ECB lowers deposit interest rate important for savers

by times news cr

2024-09-12 19:07:35

Decision at the central bank

This is not good news for savers


Updated on 12.09.2024 – 14:57Reading time: 4 min.

Christine Lagarde (archive photo): The ECB lowers interest rates. (Source: IMAGO/Eibner-Pressefoto/Florian Wiegan/imago)

The ECB is taking another interest rate step: the central bank is reducing the deposit rate, which is important for savers, by 0.25 percentage points.

In view of the declining inflation, the European Central Bank (ECB) is lowering the key interest rate level further. After the monetary policy turnaround in June, it increased it for the first time on Thursday: the deposit rate, which is crucial for the financial markets – and for Germany’s savers – and at which banks can invest surplus funds with the ECB in the short term, was cut from 3.75 to 3.50 percent.

The main refinancing rate at which banks can borrow money will be reduced by 0.6 points to 3.65 percent with the latest decision. The interest rate for short-term borrowing, the marginal lending rate, will also fall to 3.9 percent.

The fact that the step downwards for both lending rates is greater than for the deposit rate is the result of changes to the ECB’s operational framework that were already finalized in the spring. t-online explains the most important questions surrounding the central bank’s current interest rate cut.

Falling energy prices pushed the inflation rate down to 2.2 percent in August – the lowest level in over three years. The ECB Governing Council has now reiterated its determination to ensure that inflation returns to the medium-term objective of two percent in the near future.

Determining the appropriate level of interest rates will continue to depend on the data available in the future. This will be decided from meeting to meeting.

The current interest rate cut is bad news for savers, but good news for home builders. But first things first.

Anyone who has invested their money in a current or fixed-term deposit account has been able to enjoy high savings interest rates for some time. However, now that the ECB is actually lowering its interest rates, these banks are also likely to adjust their current interest rates to the corresponding amount.

The result: consumers get less return. However, many banks had already factored cuts into their calculations before the ECB’s first interest rate hike in June. As a result, conditions have already worsened in many places.

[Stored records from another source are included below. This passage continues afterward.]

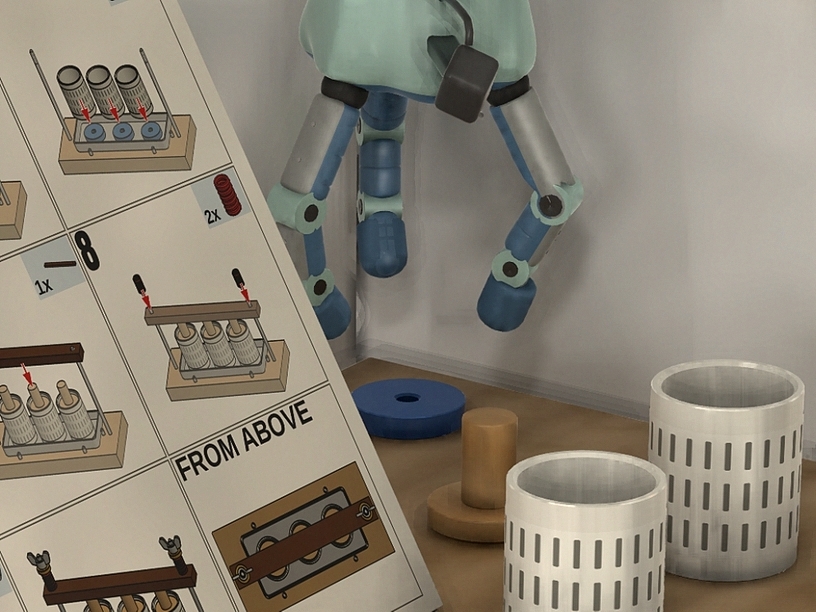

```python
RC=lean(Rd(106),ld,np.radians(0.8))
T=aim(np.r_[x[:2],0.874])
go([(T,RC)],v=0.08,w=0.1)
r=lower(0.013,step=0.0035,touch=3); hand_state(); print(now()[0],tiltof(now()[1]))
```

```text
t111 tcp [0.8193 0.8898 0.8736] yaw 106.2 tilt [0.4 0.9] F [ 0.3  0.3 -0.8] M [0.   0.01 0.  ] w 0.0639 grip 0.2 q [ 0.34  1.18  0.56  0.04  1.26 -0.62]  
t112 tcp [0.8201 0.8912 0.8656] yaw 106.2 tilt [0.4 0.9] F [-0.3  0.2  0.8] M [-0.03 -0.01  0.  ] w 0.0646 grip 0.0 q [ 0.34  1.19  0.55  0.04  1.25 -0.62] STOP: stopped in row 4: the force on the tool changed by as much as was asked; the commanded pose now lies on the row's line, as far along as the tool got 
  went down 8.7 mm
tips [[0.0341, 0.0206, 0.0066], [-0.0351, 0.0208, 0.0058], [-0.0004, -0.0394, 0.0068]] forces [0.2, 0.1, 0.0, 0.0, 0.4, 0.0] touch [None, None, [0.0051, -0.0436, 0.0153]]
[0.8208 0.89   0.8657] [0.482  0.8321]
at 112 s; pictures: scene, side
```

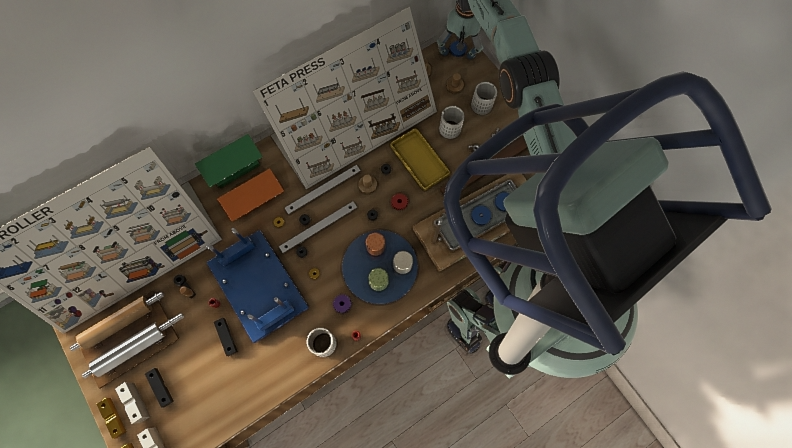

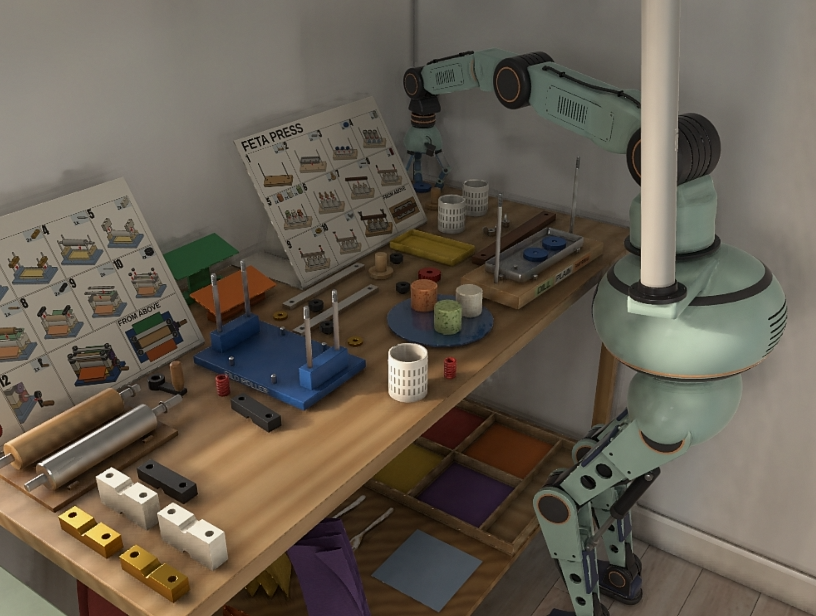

  • ECB monetary policy: What key interest rates have to do with you

The situation is similar with loan interest rates – only in reverse. The ECB’s main refinancing rate allows commercial banks to borrow money from the central bank (see below). It has a noticeable effect on building interest rates, for example, because the banks indirectly pass the costs on to their customers.

“But construction interest rates often move earlier than the ECB changes the key interest rate,” explained loan broker Dr. Klein. In October 2023, construction interest rates were still well above four percent, at the end of the year they fell, moved sideways and rose slightly again between June and July before moving downwards again in August.

To understand this, you need to know that the ECB has three interest rates that the central bank adjusts regularly: the deposit rate, the so-called marginal lending rate and the main refinancing rate.

For a long time, the main refinancing rate was referred to as the “key interest rate”. In fact, however, all three rates are the central bank’s key interest rates – the most important key interest rate for savers is the deposit rate:

  • Main refinancing rate: This is the interest rate at which credit institutions can borrow money from the central bank for at least one week. In return, commercial banks must provide collateral such as securities to guarantee repayment. This interest rate also affects consumers: financial institutions usually pass on the higher interest rates to their customers, making loans more expensive.
  • Deposit interest: The interest rate has recently become more important for savers. For years, this interest rate was negative, meaning that not only the banks but also savers had to pay more for their accounts. Consumers are now benefiting from rising interest rates, for example on current or fixed-term accounts. At the same time, banks have also made large profits from this interest rate over the past two years. The deposit rate is now considered the ECB’s most important key interest rate.
  • Marginal lending rate: The value indicates the conditions under which commercial banks can borrow money from the ECB in the short term, i.e. overnight. This is intended to prevent banks from experiencing short-term liquidity bottlenecks. It is always slightly above the main refinancing rate and effectively forms the upper interest rate limit for overnight money.

Back in March, the ECB announced that it would reduce the gap between the deposit rate and the main refinancing rate to 0.15 percentage points. Regardless of the interest rate cut, the latter will fall by at least 0.35 percentage points – with the interest rate cut of 0.25 points, this means a total of 0.6 points. As a result, the main refinancing rate is now at 3.65 percent (previously: 4.25 percent).

The same applies to the marginal lending rate. However, the gap to the main refinancing rate is to remain at 0.25 percentage points, meaning the interest rate will fall by a total of 0.6 points to 3.9 percent (previously: 4.5 percent). According to the information, this is a technical adjustment – without any signaling effect.

That remains to be seen. Just a few weeks before the next meeting in October, the monetary authorities around ECB President Christine Lagarde have left open what the future holds in terms of monetary policy: “The ECB Governing Council does not commit itself to a specific interest rate path in advance.”

This has also been the argument of the ECB so far, which has repeatedly referred to the “data-based approach” in its decisions.